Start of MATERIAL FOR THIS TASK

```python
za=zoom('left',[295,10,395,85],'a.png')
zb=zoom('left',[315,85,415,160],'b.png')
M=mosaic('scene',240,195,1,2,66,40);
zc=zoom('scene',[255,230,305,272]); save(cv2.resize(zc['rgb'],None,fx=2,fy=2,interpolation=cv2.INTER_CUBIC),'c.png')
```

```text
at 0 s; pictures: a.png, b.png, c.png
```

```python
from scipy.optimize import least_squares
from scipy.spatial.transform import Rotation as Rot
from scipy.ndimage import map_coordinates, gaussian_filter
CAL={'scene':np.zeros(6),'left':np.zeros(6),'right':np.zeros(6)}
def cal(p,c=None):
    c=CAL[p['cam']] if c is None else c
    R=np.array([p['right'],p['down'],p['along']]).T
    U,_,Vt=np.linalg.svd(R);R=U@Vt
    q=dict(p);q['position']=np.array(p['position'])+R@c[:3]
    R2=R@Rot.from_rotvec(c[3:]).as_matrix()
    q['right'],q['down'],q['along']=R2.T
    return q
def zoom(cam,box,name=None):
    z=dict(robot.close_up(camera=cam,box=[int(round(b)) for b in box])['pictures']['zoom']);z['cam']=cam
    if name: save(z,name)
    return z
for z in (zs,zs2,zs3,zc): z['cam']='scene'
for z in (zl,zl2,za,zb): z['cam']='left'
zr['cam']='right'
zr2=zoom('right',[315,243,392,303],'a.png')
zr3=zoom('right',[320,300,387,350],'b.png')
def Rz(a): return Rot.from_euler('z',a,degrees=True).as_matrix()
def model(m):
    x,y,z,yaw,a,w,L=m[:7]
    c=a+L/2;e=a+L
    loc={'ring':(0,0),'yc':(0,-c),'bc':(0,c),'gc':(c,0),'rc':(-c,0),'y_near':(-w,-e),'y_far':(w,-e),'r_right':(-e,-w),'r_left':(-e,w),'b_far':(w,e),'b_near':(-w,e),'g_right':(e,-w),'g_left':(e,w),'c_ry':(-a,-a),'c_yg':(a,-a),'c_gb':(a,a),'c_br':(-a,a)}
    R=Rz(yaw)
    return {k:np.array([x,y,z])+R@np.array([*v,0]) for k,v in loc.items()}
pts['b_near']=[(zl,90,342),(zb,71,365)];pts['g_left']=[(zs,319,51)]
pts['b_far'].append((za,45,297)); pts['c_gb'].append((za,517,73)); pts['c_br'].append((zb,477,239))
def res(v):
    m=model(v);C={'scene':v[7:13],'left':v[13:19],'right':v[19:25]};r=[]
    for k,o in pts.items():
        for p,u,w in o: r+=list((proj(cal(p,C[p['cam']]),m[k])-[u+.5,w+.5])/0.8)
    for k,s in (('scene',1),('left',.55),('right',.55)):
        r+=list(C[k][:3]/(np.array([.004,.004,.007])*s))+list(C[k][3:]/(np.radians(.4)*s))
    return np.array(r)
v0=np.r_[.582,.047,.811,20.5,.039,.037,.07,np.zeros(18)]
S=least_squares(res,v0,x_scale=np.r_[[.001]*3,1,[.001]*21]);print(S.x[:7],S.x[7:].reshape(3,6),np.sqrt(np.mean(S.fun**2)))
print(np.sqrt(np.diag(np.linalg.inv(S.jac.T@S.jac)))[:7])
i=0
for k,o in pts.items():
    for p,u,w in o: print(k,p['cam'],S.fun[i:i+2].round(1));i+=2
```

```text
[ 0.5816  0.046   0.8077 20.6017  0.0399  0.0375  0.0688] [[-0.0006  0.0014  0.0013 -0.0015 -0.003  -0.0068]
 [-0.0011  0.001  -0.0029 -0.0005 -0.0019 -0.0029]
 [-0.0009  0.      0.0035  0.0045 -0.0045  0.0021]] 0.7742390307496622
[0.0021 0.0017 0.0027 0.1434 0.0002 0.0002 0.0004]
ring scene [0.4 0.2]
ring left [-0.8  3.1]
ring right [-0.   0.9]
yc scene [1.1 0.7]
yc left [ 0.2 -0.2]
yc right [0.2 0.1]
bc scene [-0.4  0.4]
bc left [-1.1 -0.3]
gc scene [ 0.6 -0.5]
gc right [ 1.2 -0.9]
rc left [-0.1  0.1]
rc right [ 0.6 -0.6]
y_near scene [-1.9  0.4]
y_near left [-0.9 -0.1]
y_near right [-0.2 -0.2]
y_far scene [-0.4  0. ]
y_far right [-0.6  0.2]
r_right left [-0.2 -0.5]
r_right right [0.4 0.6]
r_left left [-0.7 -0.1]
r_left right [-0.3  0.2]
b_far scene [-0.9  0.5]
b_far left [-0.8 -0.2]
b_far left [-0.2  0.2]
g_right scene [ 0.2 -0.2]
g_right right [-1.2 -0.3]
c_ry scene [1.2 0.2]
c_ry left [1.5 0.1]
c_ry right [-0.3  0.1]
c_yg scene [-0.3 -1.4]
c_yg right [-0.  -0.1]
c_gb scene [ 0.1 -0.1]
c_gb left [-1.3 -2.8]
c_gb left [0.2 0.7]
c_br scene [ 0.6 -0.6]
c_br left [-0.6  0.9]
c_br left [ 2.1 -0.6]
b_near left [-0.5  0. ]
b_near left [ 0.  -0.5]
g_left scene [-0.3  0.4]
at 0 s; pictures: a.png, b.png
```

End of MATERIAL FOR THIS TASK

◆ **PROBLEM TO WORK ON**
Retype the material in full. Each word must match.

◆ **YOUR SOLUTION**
```python
za=zoom('left',[295,10,395,85],'a.png')
zb=zoom('left',[315,85,415,160],'b.png')
M=mosaic('scene',240,195,1,2,66,40);
zc=zoom('scene',[255,230,305,272]); save(cv2.resize(zc['rgb'],None,fx=2,fy=2,interpolation=cv2.INTER_CUBIC),'c.png')
```

```text
at 0 s; pictures: a.png, b.png, c.png
```

```python
from scipy.optimize import least_squares
from scipy.spatial.transform import Rotation as Rot
from scipy.ndimage import map_coordinates, gaussian_filter
CAL={'scene':np.zeros(6),'left':np.zeros(6),'right':np.zeros(6)}
def cal(p,c=None):
    c=CAL[p['cam']] if c is None else c
    R=np.array([p['right'],p['down'],p['along']]).T
    U,_,Vt=np.linalg.svd(R);R=U@Vt
    q=dict(p);q['position']=np.array(p['position'])+R@c[:3]
    R2=R@Rot.from_rotvec(c[3:]).as_matrix()
    q['right'],q['down'],q['along']=R2.T
    return q
def zoom(cam,box,name=None):
    z=dict(robot.close_up(camera=cam,box=[int(round(b)) for b in box])['pictures']['zoom']);z['cam']=cam
    if name: save(z,name)
    return z
for z in (zs,zs2,zs3,zc): z['cam']='scene'
for z in (zl,zl2,za,zb): z['cam']='left'
zr['cam']='right'
zr2=zoom('right',[315,243,392,303],'a.png')
zr3=zoom('right',[320,300,387,350],'b.png')
def Rz(a): return Rot.from_euler('z',a,degrees=True).as_matrix()
def model(m):
    x,y,z,yaw,a,w,L=m[:7]
    c=a+L/2;e=a+L
    loc={'ring':(0,0),'yc':(0,-c),'bc':(0,c),'gc':(c,0),'rc':(-c,0),'y_near':(-w,-e),'y_far':(w,-e),'r_right':(-e,-w),'r_left':(-e,w),'b_far':(w,e),'b_near':(-w,e),'g_right':(e,-w),'g_left':(e,w),'c_ry':(-a,-a),'c_yg':(a,-a),'c_gb':(a,a),'c_br':(-a,a)}
    R=Rz(yaw)
    return {k:np.array([x,y,z])+R@np.array([*v,0]) for k,v in loc.items()}
pts['b_near']=[(zl,90,342),(zb,71,365)];pts['g_left']=[(zs,319,51)]
pts['b_far'].append((za,45,297)); pts['c_gb'].append((za,517,73)); pts['c_br'].append((zb,477,239))
def res(v):
    m=model(v);C={'scene':v[7:13],'left':v[13:19],'right':v[19:25]};r=[]
    for k,o in pts.items():
        for p,u,w in o: r+=list((proj(cal(p,C[p['cam']]),m[k])-[u+.5,w+.5])/0.8)
    for k,s in (('scene',1),('left',.55),('right',.55)):
        r+=list(C[k][:3]/(np.array([.004,.004,.007])*s))+list(C[k][3:]/(np.radians(.4)*s))
    return np.array(r)
v0=np.r_[.582,.047,.811,20.5,.039,.037,.07,np.zeros(18)]
S=least_squares(res,v0,x_scale=np.r_[[.001]*3,1,[.001]*21]);print(S.x[:7],S.x[7:].reshape(3,6),np.sqrt(np.mean(S.fun**2)))
print(np.sqrt(np.diag(np.linalg.inv(S.jac.T@S.jac)))[:7])
i=0
for k,o in pts.items():
    for p,u,w in o: print(k,p['cam'],S.fun[i:i+2].round(1));i+=2
```

```text
[ 0.5816  0.046   0.8077 20.6017  0.0399  0.0375  0.0688] [[-0.0006  0.0014  0.0013 -0.0015 -0.003  -0.0068]
 [-0.0011  0.001  -0.0029 -0.0005 -0.0019 -0.0029]
 [-0.0009  0.      0.0035  0.0045 -0.0045  0.0021]] 0.7742390307496622
[0.0021 0.0017 0.0027 0.1434 0.0002 0.0002 0.0004]
ring scene [0.4 0.2]
ring left [-0.8  3.1]
ring right [-0.   0.9]
yc scene [1.1 0.7]
yc left [ 0.2 -0.2]
yc right [0.2 0.1]
bc scene [-0.4  0.4]
bc left [-1.1 -0.3]
gc scene [ 0.6 -0.5]
gc right [ 1.2 -0.9]
rc left [-0.1  0.1]
rc right [ 0.6 -0.6]
y_near scene [-1.9  0.4]
y_near left [-0.9 -0.1]
y_near right [-0.2 -0.2]
y_far scene [-0.4  0. ]
y_far right [-0.6  0.2]
r_right left [-0.2 -0.5]
r_right right [0.4 0.6]
r_left left [-0.7 -0.1]
r_left right [-0.3  0.2]
b_far scene [-0.9  0.5]
b_far left [-0.8 -0.2]
b_far left [-0.2  0.2]
g_right scene [ 0.2 -0.2]
g_right right [-1.2 -0.3]
c_ry scene [1.2 0.2]
c_ry left [1.5 0.1]
c_ry right [-0.3  0.1]
c_yg scene [-0.3 -1.4]
c_yg right [-0.  -0.1]
c_gb scene [ 0.1 -0.1]
c_gb left [-1.3 -2.8]
c_gb left [0.2 0.7]
c_br scene [ 0.6 -0.6]
c_br left [-0.6  0.9]
c_br left [ 2.1 -0.6]
b_near left [-0.5  0. ]
b_near left [ 0.  -0.5]
g_left scene [-0.3  0.4]
at 0 s; pictures: a.png, b.png
```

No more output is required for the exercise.